Generate the corresponding Three-Address Code (TAC) using minimal temporary variables.
Then apply simple local optimizations like common subexpression elimination and dead code elimination, and provide the optimized TAC.
Attempted by 38 students.
Show answer & explanation
The given arithmetic expression is
X = (A + B) * (C − D) + (E + F) * (G − H)

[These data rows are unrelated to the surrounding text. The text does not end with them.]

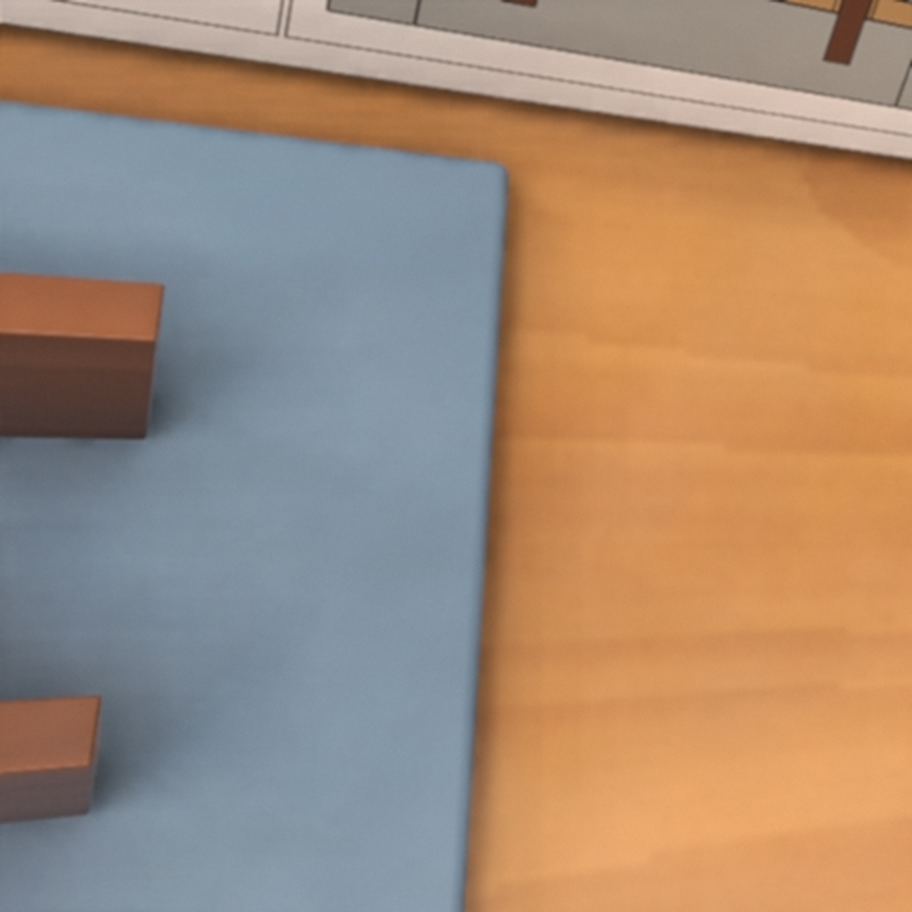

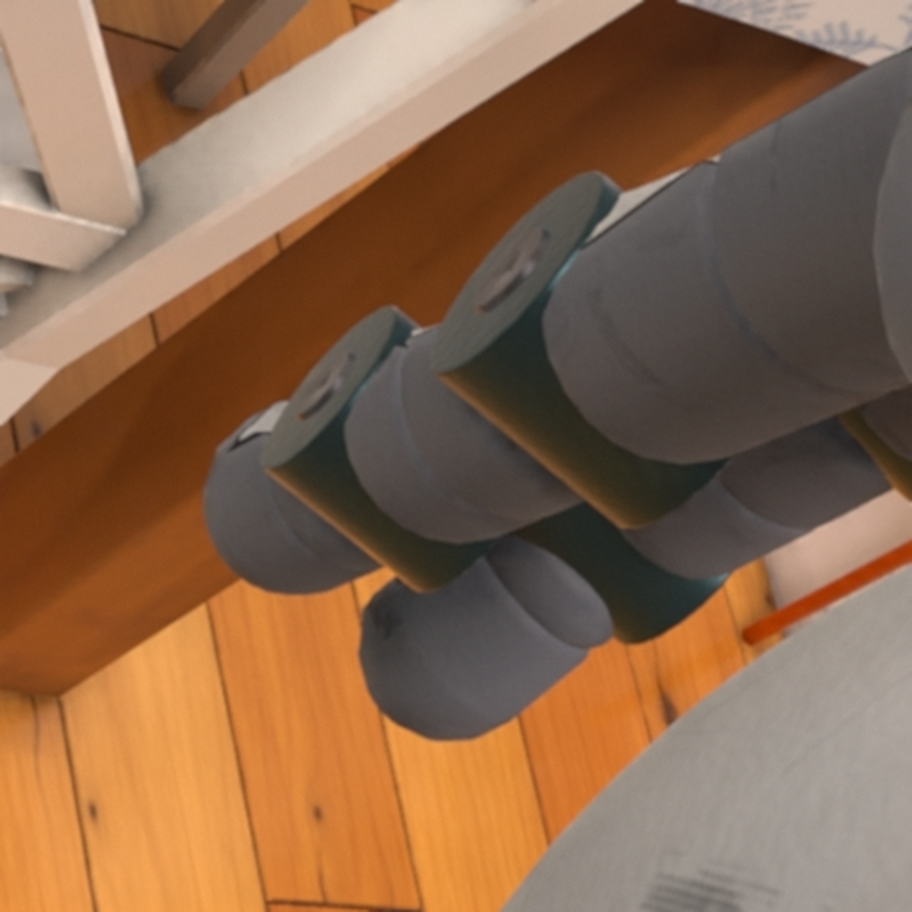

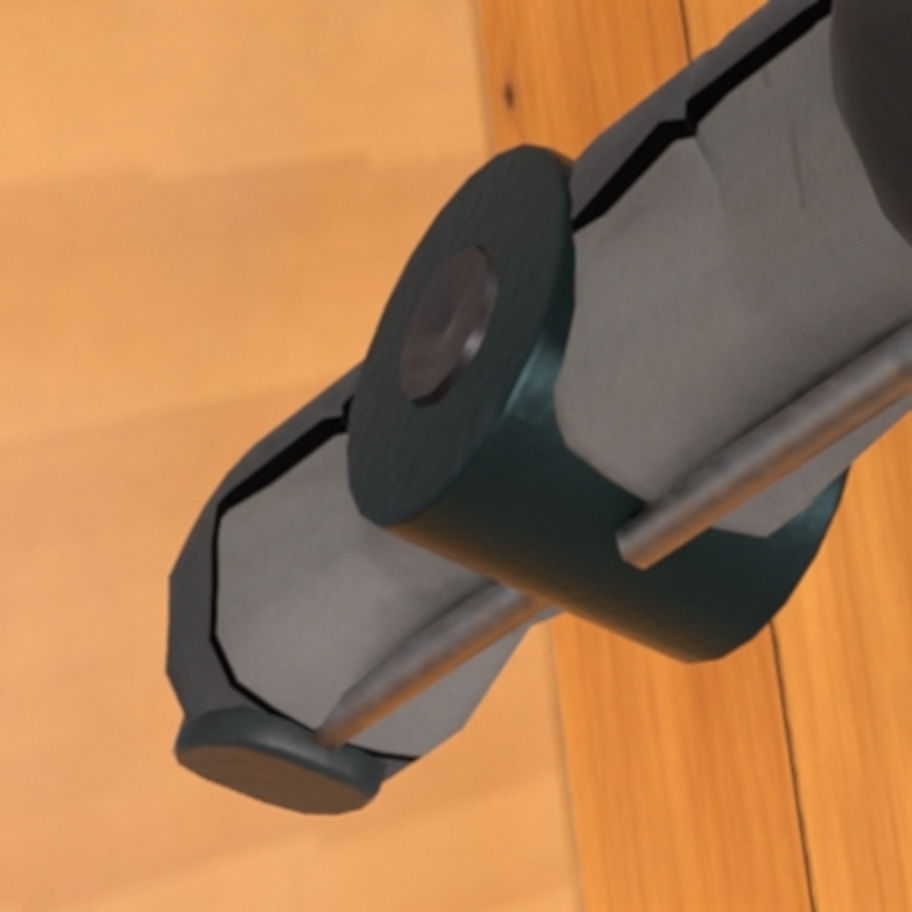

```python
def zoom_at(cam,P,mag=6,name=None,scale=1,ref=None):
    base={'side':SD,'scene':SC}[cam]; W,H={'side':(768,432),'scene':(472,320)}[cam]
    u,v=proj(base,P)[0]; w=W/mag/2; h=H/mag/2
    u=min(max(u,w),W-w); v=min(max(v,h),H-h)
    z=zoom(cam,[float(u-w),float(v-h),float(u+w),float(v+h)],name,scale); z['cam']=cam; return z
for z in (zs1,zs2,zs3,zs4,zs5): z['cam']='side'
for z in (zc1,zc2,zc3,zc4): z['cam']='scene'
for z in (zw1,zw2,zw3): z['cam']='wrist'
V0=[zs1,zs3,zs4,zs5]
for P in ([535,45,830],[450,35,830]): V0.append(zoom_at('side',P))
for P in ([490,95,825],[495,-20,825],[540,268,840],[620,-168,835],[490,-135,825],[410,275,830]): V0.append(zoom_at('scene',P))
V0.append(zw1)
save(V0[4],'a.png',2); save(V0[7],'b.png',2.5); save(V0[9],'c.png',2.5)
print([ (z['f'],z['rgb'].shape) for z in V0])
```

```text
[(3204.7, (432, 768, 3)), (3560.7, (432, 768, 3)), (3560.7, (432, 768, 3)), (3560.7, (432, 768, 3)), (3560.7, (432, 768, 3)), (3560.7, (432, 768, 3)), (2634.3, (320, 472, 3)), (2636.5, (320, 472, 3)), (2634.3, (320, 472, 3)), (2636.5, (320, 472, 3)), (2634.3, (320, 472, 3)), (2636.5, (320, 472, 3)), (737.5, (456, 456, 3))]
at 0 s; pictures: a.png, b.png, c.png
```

The first step is to convert the expression into postfix notation. In postfix notation, operators appear after their operands and parentheses are removed.
(A + B) → A B +
(C − D) → C D − *
(E + F) → E F +
(G − H) → G H − *
Substituting these in the original structure:
(A+B)(C−D) → A B + C D −
(E+F)(G−H) → E F + G H −
Final postfix expression:
A B + C D − * E F + G H − * +
Next step is generating Three Address Code (TAC). Standard TAC generation translates the evaluation steps sequentially using temporary variables (tn):
t1 = A + B
t2 = C − D
t3 = t1 * t2
t4 = E + F
t5 = G − H
t6 = t4 * t5
t7 = t3 + t6
X = t7
Now apply simple local optimizations.
To optimize, we look for Common Subexpression Elimination (CSE) and Dead Code Elimination (DCE) opportunities:
CSE Analysis: Examine the independent subexpressions: (A+B), (C-D), (E+F), and (G-H). None of these literal variable pairs are identical. Therefore, no common subexpressions exist in this specific equation.

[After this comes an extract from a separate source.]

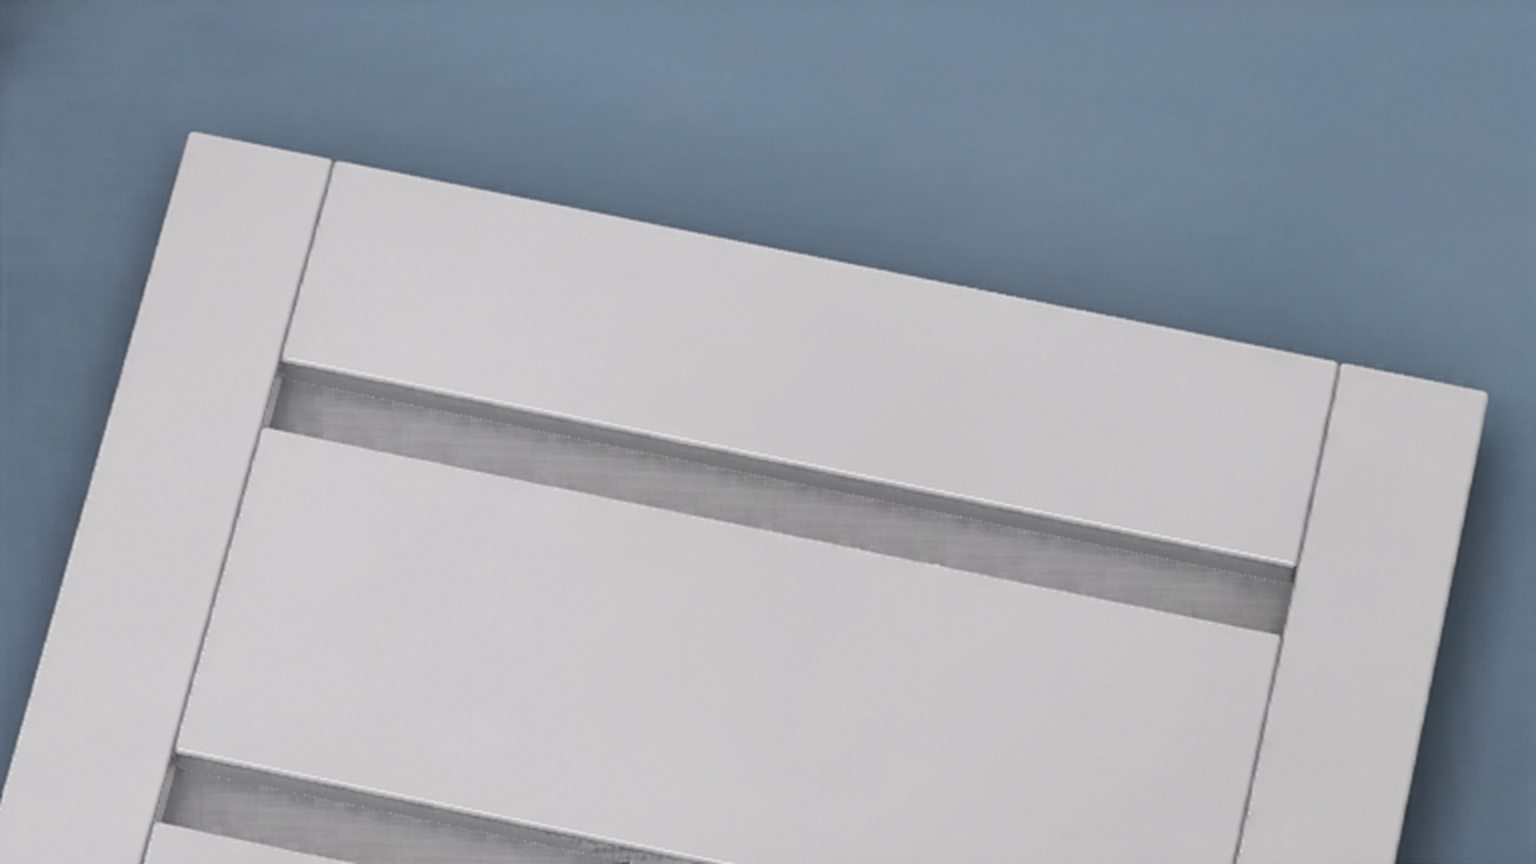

DCE & Register Reuse Optimization: We can drastically minimize the number of temporary variables by immediately reusing registers/variables once their previous values are consumed, and by directly assigning the final addition to X (eliminating the dead/redundant final assignment instruction).
Optimized TAC Sequence
t1 = A + B
t2 = C - D
t1 = t1 * t2 (Reuse t1 )
t2 = E + F (Reuse t2 )
t3 = G - H
t2 = t2 * t3 (Reuse t2 )
X = t1 + t2 (Direct assignment to target)
This reduces the temporary variable footprint from 7 down to 3.